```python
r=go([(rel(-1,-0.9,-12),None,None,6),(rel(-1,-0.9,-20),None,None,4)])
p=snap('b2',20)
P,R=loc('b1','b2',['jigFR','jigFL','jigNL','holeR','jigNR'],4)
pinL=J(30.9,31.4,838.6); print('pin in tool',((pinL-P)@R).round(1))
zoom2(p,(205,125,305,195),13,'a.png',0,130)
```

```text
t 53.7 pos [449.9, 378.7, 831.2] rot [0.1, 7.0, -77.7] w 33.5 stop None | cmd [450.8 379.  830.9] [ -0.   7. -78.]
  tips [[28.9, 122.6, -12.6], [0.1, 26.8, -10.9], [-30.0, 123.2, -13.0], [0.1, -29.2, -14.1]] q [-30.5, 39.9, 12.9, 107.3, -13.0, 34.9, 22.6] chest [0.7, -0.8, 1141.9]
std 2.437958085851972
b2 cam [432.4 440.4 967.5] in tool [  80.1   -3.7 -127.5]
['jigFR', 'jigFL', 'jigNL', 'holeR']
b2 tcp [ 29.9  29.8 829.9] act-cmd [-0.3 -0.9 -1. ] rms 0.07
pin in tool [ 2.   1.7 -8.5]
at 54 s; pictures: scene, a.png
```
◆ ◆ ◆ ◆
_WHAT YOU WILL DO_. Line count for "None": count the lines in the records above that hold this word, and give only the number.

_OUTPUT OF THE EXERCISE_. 2